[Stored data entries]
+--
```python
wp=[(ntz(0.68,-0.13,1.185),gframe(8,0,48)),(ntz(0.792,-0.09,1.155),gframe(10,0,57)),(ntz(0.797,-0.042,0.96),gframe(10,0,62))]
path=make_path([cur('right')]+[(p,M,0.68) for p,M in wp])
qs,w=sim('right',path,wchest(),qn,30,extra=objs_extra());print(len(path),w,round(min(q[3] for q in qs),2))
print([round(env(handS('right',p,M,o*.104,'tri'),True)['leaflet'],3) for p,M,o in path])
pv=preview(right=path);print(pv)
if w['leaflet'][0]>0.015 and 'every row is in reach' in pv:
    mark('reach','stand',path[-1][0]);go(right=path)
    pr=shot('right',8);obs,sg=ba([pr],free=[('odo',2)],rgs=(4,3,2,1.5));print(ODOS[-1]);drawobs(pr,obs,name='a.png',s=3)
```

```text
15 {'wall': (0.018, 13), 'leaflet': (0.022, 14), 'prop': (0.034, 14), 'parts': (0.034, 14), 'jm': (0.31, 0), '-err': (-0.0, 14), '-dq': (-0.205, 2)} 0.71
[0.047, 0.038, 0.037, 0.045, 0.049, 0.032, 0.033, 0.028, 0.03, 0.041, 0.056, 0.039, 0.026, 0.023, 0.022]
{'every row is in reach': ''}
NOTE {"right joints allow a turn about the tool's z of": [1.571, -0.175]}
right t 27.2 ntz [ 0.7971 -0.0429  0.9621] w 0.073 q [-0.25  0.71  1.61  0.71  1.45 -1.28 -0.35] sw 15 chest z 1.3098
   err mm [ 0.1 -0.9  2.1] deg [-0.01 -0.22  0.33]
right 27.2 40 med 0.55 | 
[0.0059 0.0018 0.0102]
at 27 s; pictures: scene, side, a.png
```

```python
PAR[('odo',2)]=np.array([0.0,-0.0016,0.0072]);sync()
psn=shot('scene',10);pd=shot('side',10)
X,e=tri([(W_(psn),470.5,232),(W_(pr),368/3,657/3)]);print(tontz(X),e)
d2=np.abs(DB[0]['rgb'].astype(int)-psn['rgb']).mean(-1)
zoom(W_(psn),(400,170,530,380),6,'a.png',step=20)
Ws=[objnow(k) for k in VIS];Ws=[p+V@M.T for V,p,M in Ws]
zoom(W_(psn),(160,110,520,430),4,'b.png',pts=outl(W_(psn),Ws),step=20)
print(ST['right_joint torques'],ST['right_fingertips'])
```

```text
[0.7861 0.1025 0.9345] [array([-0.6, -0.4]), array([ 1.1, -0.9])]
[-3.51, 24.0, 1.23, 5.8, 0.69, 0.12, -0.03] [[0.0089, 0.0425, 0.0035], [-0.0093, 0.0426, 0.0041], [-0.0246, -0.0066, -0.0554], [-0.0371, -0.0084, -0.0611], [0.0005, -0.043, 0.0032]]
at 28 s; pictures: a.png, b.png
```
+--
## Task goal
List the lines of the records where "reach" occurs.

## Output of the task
if w['leaflet'][0]>0.015 and 'every row is in reach' in pv:
    mark('reach','stand',path[-1][0]);go(right=path)
{'every row is in reach': ''}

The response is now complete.